Ancient Egyptian statue

The Northampton Sekhemka statue is an ancient Egyptian artefact, given by the Marquess of Northampton to Northampton Museum, in or around 1870. The statue dates from the 5th dynasty (c. 2494–2345 BC, making it slightly older than Stonehenge) and depicts Sekhemka the scribe with his wife, Sitmerit. It was the subject of a controversial sale in July 2014, that raised questions of the museum's ownership and the ethics of selling artefacts. The statue was sold to an unidentified buyer for £15.76m, which broke the world record for Ancient Egyptian art at auction. On 1 August 2014, Northampton Museums had their accreditation removed by Arts Council England, which ruled that the sale did not meet the accredited standards for museums in managing their collections.

== Description ==
The statue depicts Sekhemka sitting in a traditional scribal pose and holding on his knees a partly unrolled papyrus which lists various offerings.
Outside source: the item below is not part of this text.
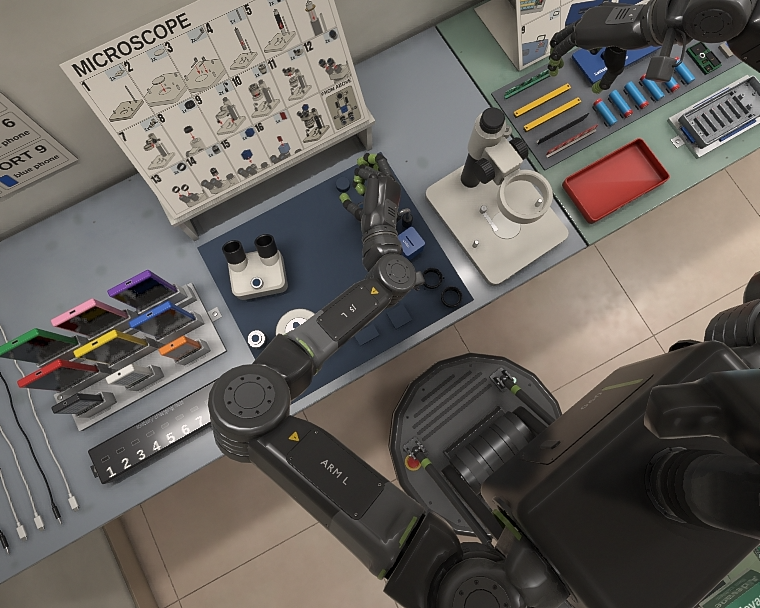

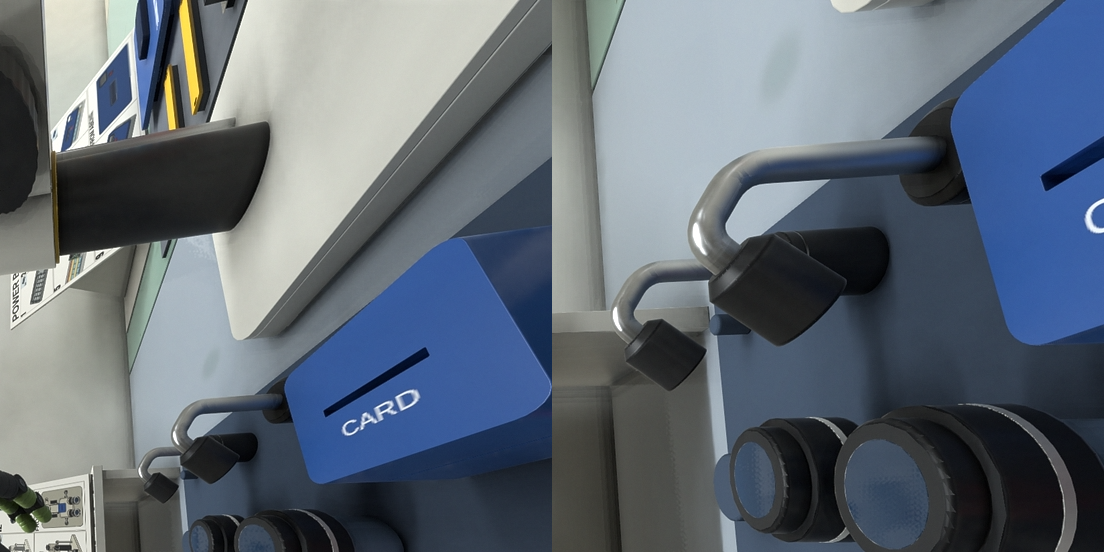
He is named in an inscription on the plinth of his statue as "Inspector of Scribes in the House of Largesse, one revered before the Great God". His wife Sit-Merit is shown sitting at his feet. The limestone statue is 75 cm tall with the base from front to rear being 43 cm. Archaeologist Mike Pitts, editor of British Archaeology, took many detailed colour photographs of the statue whilst it was on display in Christie's prior to auction and has published them on his own blog.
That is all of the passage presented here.